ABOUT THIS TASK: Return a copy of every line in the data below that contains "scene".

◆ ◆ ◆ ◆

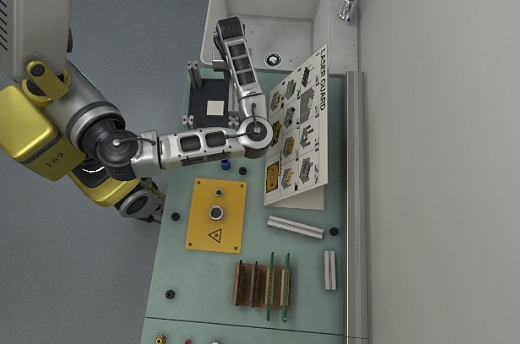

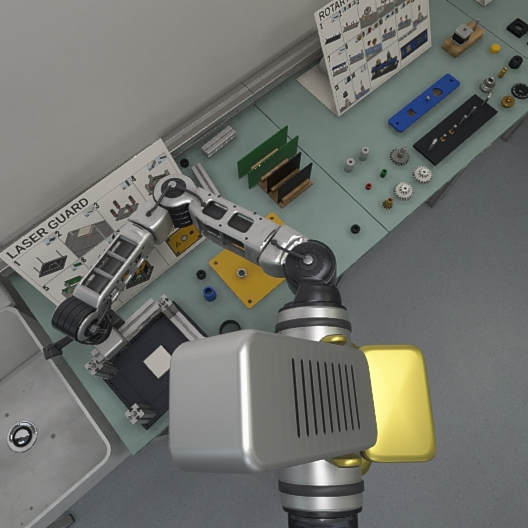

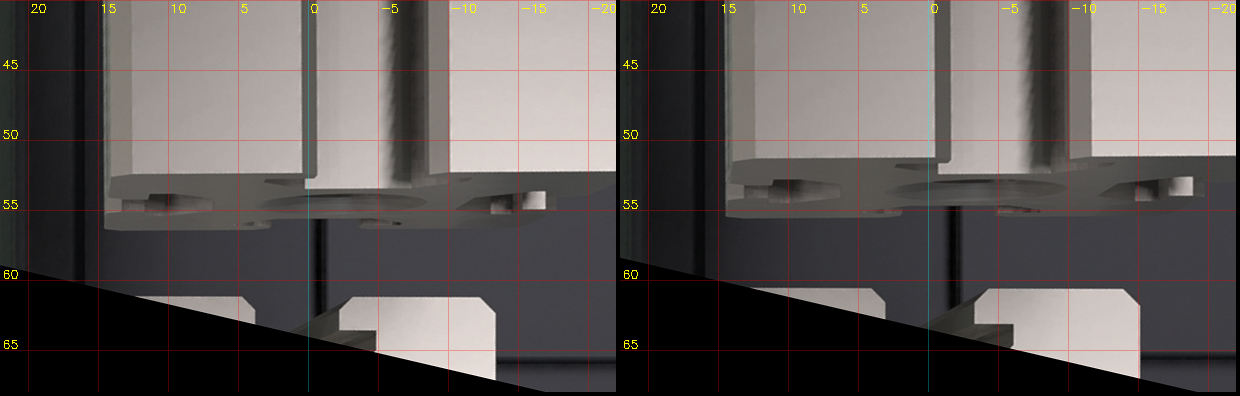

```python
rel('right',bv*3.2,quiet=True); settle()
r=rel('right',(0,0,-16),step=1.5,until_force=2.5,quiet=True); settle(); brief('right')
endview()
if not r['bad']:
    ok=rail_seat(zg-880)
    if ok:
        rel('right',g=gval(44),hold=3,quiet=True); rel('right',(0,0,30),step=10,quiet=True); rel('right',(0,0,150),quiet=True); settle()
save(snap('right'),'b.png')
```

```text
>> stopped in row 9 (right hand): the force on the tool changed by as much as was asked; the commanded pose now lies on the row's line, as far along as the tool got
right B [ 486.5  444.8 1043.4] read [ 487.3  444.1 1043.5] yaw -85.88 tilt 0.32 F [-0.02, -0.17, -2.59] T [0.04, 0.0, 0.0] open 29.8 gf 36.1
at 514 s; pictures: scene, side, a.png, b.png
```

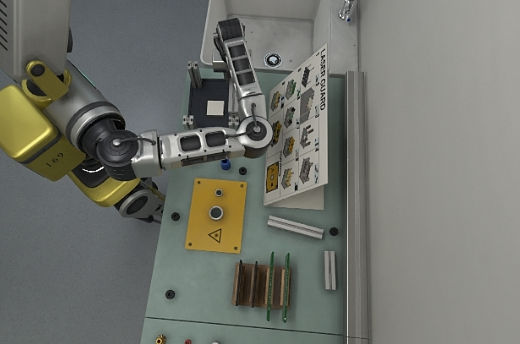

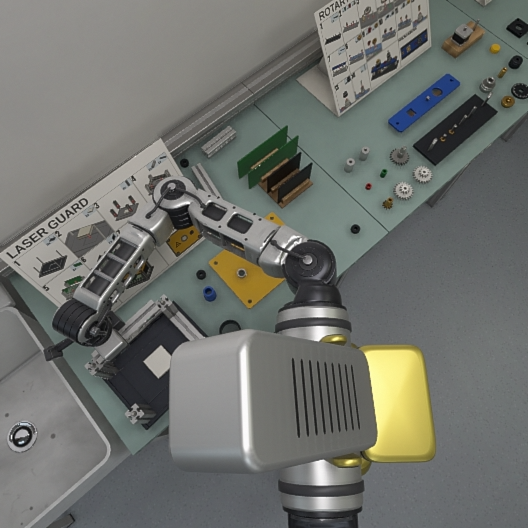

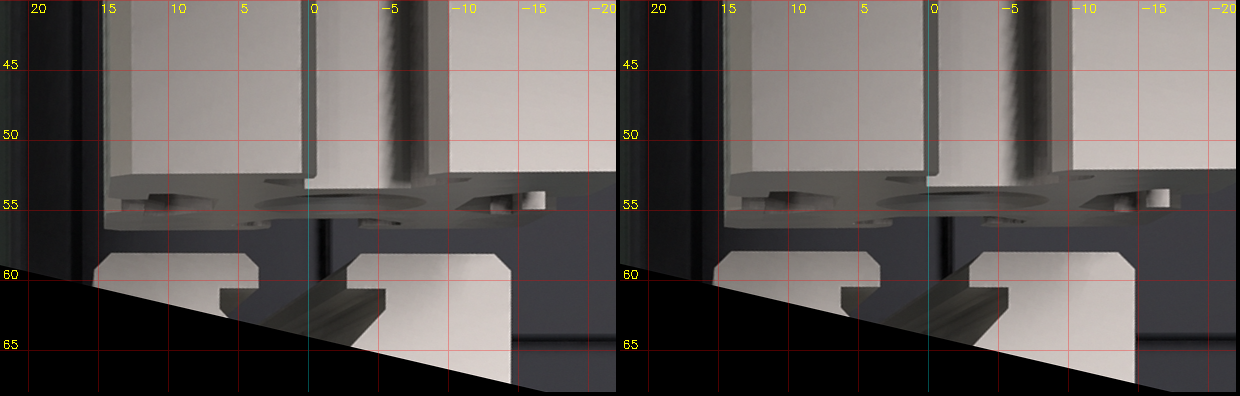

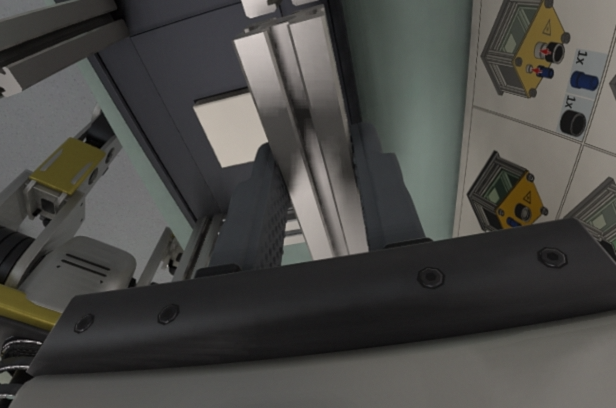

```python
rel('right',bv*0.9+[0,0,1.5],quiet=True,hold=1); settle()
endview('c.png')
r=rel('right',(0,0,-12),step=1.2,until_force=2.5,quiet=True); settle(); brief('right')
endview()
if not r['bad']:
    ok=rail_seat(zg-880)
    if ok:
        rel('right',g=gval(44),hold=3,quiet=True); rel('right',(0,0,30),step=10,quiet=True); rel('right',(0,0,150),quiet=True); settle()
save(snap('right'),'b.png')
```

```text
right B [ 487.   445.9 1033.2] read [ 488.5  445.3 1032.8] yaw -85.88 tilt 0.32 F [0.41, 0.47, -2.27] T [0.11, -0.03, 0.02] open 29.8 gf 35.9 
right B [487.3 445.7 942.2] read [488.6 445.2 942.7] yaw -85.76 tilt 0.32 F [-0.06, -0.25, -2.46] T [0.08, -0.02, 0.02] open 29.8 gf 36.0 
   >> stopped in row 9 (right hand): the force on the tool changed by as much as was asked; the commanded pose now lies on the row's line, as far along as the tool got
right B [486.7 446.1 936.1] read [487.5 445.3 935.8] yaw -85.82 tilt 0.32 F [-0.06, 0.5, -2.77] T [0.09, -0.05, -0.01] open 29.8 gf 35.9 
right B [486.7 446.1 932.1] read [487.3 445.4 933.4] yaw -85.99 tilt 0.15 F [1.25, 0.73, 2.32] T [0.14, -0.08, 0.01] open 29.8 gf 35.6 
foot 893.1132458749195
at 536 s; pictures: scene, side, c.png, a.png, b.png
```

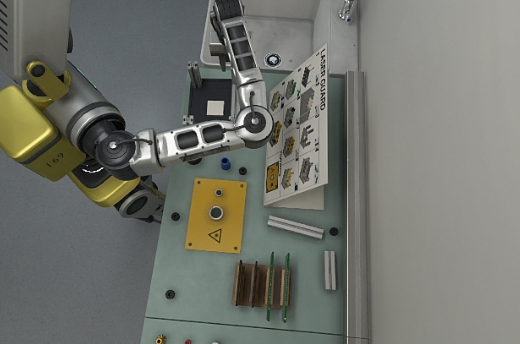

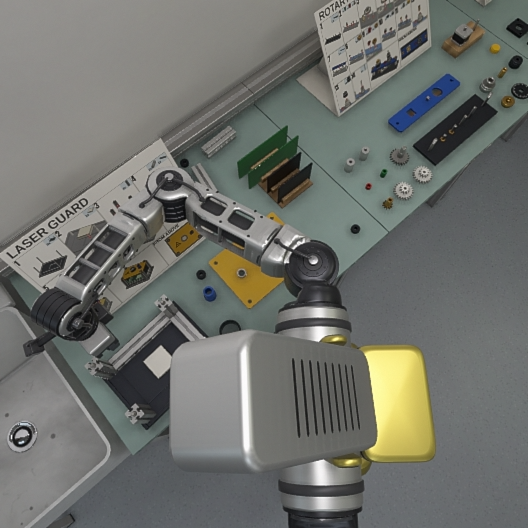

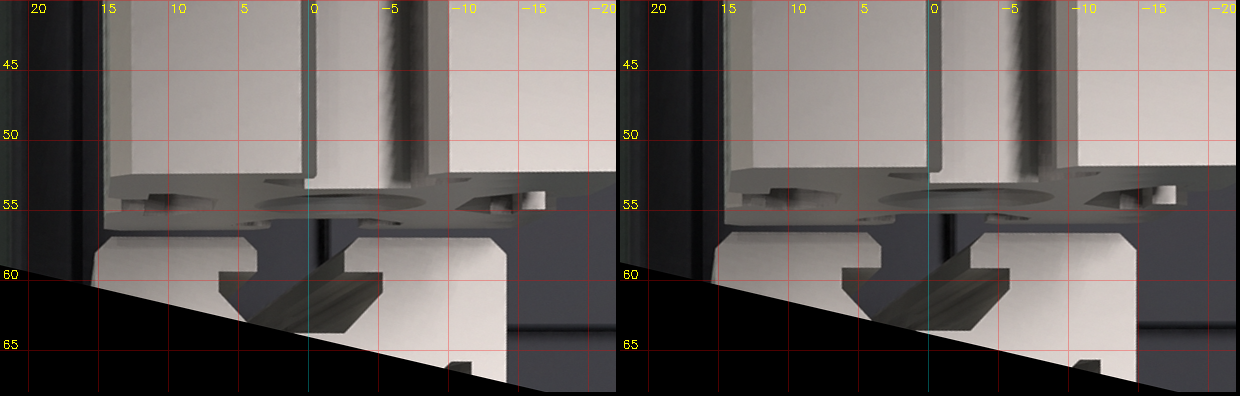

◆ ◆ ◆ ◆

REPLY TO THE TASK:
at 514 s; pictures: scene, side, a.png, b.png
at 536 s; pictures: scene, side, c.png, a.png, b.png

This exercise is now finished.